An hour out from boarding my flight back to the U.S I am reminded that all that we need and desire is possible, a full circle introspection of my attendance at COP 21 when I met with students from the Historic Black Colleges and Universities (HBCU) Climate Change Initiative proves this. While in Paris, we were attempting to convince then President Obama to keep the crude oil export ban in place. While Obama denied our requests, as you can see in this video, it’s clear that the only chance we have to avert the worst impacts of the climate crisis is to adhere to the voices and demands of the grassroots masses of colonized and oppressed peoples. Because while we lost that battle, the inexorable principles demonstrated by members of the HBCU Climate Change Initiative planted seeds of resistance that are starting to produce fruitful results. Yes, we are consistently put in the inconvenient position of having to fight the system, as well as the system that is supposed to be fighting the system. But we can and will emerge victorious when we collectively comprehend how to navigate the petit bourgeois elements of environmental and climate justice spaces such that they are utilized, while not permitted to lead and determine the outcomes of our struggle. This is and must be the way.

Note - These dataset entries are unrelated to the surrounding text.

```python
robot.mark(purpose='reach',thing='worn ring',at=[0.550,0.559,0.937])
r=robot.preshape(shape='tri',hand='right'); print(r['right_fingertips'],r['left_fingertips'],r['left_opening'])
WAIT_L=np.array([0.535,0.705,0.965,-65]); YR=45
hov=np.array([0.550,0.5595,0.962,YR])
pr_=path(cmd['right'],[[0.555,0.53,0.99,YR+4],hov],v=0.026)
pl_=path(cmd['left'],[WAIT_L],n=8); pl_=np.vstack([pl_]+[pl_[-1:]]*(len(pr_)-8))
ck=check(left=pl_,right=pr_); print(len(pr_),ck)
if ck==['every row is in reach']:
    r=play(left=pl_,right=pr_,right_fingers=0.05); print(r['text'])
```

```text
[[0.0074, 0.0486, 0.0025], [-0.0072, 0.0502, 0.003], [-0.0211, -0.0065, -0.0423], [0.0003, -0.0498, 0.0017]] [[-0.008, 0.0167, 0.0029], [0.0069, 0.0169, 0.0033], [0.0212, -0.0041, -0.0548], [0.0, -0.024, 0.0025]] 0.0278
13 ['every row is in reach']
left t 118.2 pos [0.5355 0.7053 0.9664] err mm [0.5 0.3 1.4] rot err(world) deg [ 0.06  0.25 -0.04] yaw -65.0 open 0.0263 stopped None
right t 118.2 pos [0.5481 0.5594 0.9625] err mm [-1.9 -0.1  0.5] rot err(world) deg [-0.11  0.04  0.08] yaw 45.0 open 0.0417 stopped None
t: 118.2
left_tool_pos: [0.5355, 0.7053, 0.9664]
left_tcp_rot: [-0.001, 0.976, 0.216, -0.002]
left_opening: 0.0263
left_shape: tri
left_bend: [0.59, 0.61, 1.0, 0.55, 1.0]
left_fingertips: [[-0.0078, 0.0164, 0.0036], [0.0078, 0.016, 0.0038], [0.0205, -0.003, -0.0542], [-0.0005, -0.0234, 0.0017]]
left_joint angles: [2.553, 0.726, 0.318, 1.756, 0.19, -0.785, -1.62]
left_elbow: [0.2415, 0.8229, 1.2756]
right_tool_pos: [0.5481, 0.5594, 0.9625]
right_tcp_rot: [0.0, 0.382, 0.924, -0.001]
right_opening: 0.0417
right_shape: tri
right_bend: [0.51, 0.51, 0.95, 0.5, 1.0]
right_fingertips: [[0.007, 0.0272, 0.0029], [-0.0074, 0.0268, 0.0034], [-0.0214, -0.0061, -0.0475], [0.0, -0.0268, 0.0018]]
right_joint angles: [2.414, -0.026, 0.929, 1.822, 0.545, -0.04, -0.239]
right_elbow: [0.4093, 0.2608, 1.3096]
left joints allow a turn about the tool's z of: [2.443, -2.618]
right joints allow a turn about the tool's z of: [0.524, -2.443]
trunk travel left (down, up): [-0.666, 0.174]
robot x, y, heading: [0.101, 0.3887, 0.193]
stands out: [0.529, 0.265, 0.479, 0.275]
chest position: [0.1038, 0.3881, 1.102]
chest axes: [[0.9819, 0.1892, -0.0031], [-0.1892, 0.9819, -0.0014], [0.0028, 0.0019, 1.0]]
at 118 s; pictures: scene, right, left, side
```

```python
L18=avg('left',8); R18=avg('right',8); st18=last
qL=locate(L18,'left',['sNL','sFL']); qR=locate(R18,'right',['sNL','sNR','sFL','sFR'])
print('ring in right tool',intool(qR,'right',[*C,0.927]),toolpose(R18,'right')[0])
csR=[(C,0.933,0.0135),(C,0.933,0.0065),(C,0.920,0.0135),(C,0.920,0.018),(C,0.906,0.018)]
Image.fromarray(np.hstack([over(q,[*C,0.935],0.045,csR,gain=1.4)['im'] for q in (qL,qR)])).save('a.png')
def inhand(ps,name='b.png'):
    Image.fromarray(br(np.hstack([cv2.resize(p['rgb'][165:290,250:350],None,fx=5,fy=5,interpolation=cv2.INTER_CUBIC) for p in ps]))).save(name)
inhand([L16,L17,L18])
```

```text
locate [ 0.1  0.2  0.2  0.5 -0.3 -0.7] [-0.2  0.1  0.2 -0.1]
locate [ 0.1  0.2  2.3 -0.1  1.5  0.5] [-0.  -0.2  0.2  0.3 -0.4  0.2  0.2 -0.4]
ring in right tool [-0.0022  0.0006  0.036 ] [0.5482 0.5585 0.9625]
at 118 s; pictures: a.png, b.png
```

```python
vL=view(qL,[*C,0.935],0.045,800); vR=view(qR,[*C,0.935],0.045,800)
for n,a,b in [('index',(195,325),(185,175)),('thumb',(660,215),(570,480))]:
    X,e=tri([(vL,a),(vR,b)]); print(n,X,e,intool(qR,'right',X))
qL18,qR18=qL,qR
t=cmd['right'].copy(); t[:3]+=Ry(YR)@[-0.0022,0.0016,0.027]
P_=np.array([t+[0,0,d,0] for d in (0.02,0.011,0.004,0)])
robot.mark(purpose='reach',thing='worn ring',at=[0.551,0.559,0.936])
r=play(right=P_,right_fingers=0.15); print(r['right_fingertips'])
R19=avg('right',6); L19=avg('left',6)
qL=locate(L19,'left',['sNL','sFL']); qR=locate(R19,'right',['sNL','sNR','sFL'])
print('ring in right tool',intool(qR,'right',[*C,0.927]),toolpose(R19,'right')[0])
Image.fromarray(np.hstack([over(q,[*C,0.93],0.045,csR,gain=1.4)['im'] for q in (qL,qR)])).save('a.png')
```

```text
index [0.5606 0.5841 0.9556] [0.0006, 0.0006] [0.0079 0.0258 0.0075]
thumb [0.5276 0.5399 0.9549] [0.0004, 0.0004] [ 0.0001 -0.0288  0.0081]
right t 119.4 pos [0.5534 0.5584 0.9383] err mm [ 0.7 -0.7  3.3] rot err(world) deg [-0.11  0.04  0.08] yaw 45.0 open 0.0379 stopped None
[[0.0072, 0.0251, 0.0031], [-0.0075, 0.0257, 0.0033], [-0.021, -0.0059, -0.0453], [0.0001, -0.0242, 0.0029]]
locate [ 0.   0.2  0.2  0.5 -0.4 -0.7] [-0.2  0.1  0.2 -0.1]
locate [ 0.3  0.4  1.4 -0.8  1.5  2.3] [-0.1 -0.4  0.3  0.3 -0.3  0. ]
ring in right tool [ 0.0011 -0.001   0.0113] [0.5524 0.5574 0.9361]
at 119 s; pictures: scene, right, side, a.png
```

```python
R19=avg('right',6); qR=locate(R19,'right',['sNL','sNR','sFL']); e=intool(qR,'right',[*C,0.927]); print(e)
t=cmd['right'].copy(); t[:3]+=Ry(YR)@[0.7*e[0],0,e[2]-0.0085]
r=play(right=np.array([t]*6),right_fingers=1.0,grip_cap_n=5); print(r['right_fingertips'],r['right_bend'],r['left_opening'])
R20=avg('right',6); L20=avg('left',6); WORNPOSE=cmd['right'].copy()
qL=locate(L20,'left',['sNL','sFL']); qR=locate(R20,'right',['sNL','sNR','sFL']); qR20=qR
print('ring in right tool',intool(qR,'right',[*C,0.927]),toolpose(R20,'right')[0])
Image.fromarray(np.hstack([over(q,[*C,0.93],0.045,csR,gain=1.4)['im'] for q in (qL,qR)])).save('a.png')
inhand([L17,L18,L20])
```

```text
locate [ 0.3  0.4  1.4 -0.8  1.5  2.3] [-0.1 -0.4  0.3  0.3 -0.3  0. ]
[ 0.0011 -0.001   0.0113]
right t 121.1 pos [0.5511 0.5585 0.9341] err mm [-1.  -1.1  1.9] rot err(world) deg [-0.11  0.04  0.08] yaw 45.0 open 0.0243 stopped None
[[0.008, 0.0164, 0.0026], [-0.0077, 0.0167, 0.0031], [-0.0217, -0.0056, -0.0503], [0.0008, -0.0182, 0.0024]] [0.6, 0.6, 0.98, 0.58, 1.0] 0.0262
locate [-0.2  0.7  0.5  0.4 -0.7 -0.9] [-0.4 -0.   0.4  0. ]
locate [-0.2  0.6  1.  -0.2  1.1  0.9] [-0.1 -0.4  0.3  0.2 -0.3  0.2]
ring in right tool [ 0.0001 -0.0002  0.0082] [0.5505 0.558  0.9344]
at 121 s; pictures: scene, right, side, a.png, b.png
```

We are actually witnessing elements of the masses gleaning the fruits produced by principled seeds of resistance as they are taking on some of the most powerful entities in the world…and they are winning without having to compromise or capitulate. And they are winning without the participation of Big Green groups who have proclivity for watering down and whitewashing the radical praxis of grassroots movements. Everyday people in “red” and “blue” congressional districts alike have defeated Big Tech cartels including Google, Meta, and Amazon – and, in the process, they have, in many cases, prevented the proliferation of natural resources extractive data centers in their communities. In fact, these grassroots formations have cost Big Tech cartels upwards of an estimated $64 Billion. This is what bottom up organizing that delivers true victories for the masses without ceding leadership or otherwise capitulating to the petit bourgeois looks like. And it’s important to note that In some cases, the petit bourgeois was likely utilized in the ways suggested by elements of the Palestinian resistance – they took part l, but they didn’t take over.

This praxis must be replicated as part of the larger struggle for climate and environmental liberation. For, as COP 30 demonstrated, if we continue to wait for nation states and international bodies as well as other elements of the petit bourgeois in the form of so-called CSOs to characterize what does and does not qualify as wins and victories, we will never achieve climate and environmental liberation – not just from the climate crisis but from the vanguards of racial capitalism and their minions. A “Theme from the Bottom”, grassroots, poor and working class led approach to organizing and mobilizing oppressed and colonized people of the Global South is the only thing left that can intercede climate barbarism. And deep down inside, whether they have the fitness to agree with this sentiment or not, the petit bourgeois elements of the global climate “movement” knows this better than anyone – it’s on us to remind them of this truth.